Not an arson story but kind of funny too. We once responded to an alarm drop at a school and we noticed a kid running from the school and he runs right in front of our engine. Now the burglar alarm had been alerted too so we instantly surmise this kid just broke into the school and was making a run for it. One of the guys on my truck jumps off and tries to run him down (which is not our job btw) but I wasn't going to let my buddy face this guy alone so I start chasing too. Ever seen the intro to COPS? People jumping fences, running through yards, etc? That was us and when I would get close to this kid I would yell STOP! and he would turn around and yell FUCK YOU! and keep running. Haha. Now keep in mind we were wearing full turnout gear and this kid had on shorts and a T-shirt but the adrenaline had kicked in and two of us finally cornered him in a backyard and I vividly remember thinking "what do I do now?" Haha. But we just blocked his exit and waited for the police to come arrest him while he called us every name in the book and made fun of how much we were sweating. Hell yeah I was sweating, jumping fences with twenty pounds of hot turnout gear on, you little shit. I would guess he was about 14 or 15 at the time and on a fast track to the prison system. Come to find out he had broken into the school and had smashed and destroyed a bunch of stuff inside.

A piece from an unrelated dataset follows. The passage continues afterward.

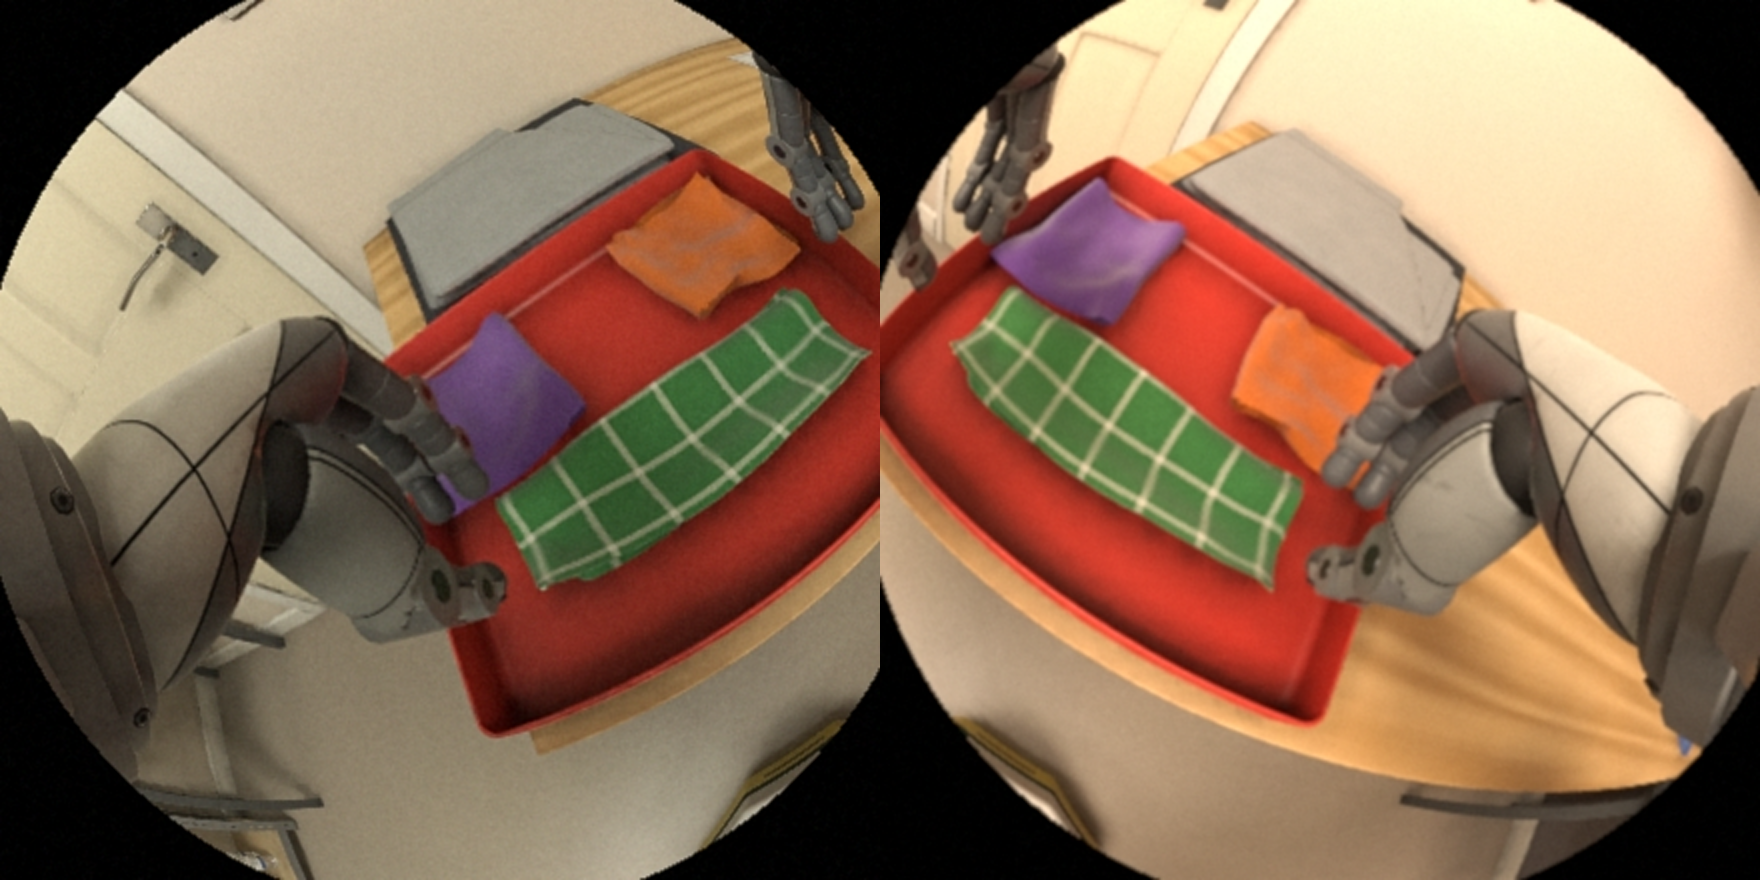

On a more serious note there are people out there that use arson to either cover up a crime or are actively trying to kill somebody. One of the first murders I responded too in my career was like that; the victim had been beaten to death with a lamp and the guy that killed him set the place on fire to cover it up. Fortunately we put the fire out quickly so most of the evidence remained. We had another guy burn down an entire apartment complex because he was pissed at his girlfriend. Very fortunate for him that nobody died in that fire because several people came very close on that day as he started the fire in the common stairwell. He ultimately received a very lengthy prison sentence for that as was proper. Fires like that are dangerous for us because many times an accelerant is used or a large fuel load is ignited first which greatly accelerates the burning process making the building much more unsafe.

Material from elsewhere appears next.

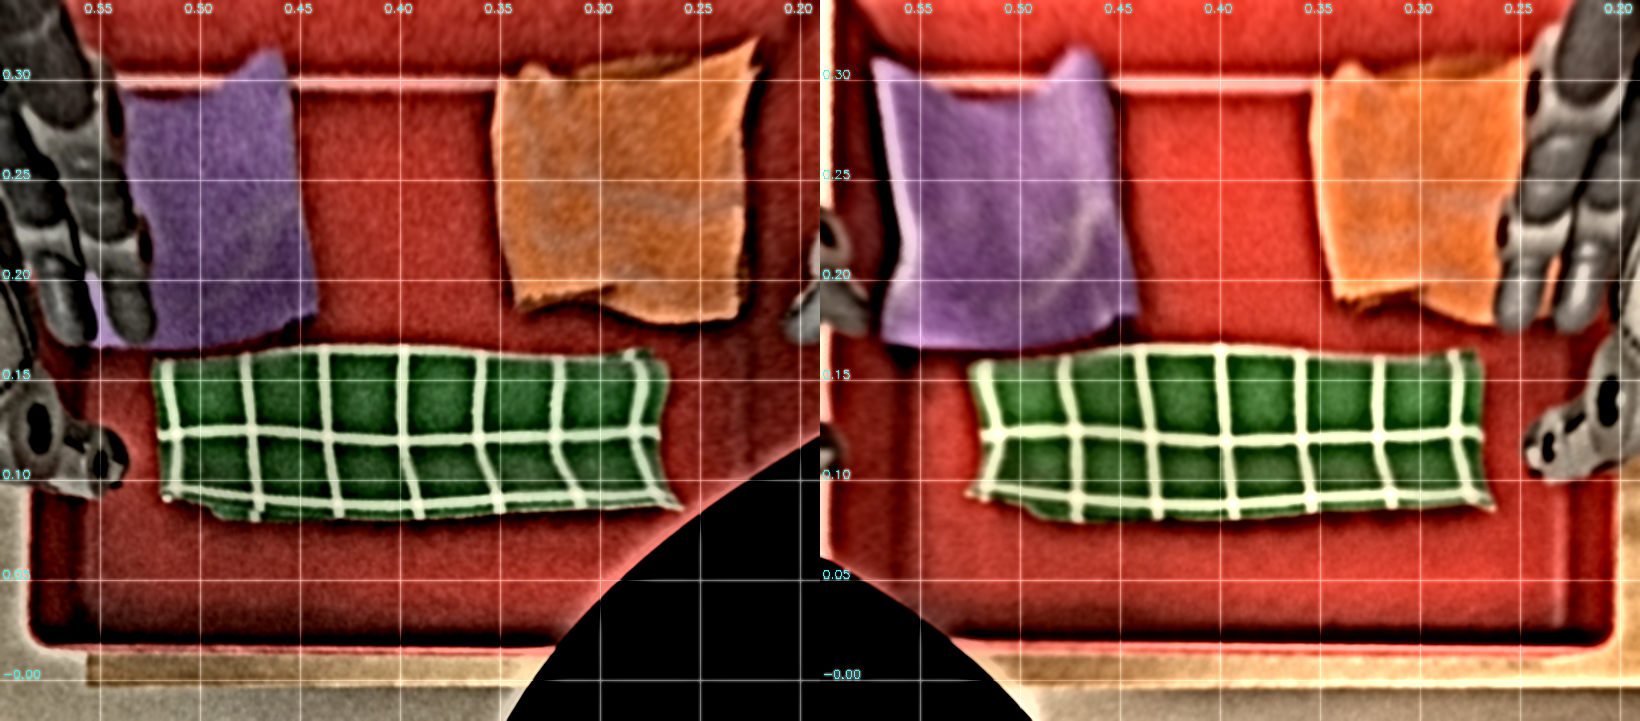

There are also arsonists in the fire service. At one of my old volunteer fire departments we had a rash of fires in the remote part of our county, mainly barns and unoccupied houses. Whenever homes without electrical service or barns start going up in flames for no obvious reason, then arson is always suspected. So an investigation was started and what finally led to the capture of the arsonists was a phone call. Someone had placed a phone call from a country store to report a fire and when the location of the call was noted and compared to where the fire was located, it was surmised that it would have been impossible to have covered that distance in that time frame. Fortunately, there was surveillance footage at the store and although the phone booth wasn't in view the callers vehicle was, sans the license plate, and in the back corner window was a sticker of our fire department. Even better, the caller was a female, which ruled a ton of people out, and the vehicle matched hers. Now there were several other people involved and through questioning her and noting response times of these other people in question, ultimately four were sent to jail, with a couple others under strong suspicion, with some being juveniles. Apparently they were just bored and wanted some excitement.

O.K, tired of typing but that was kind of fun remembering some of those runs.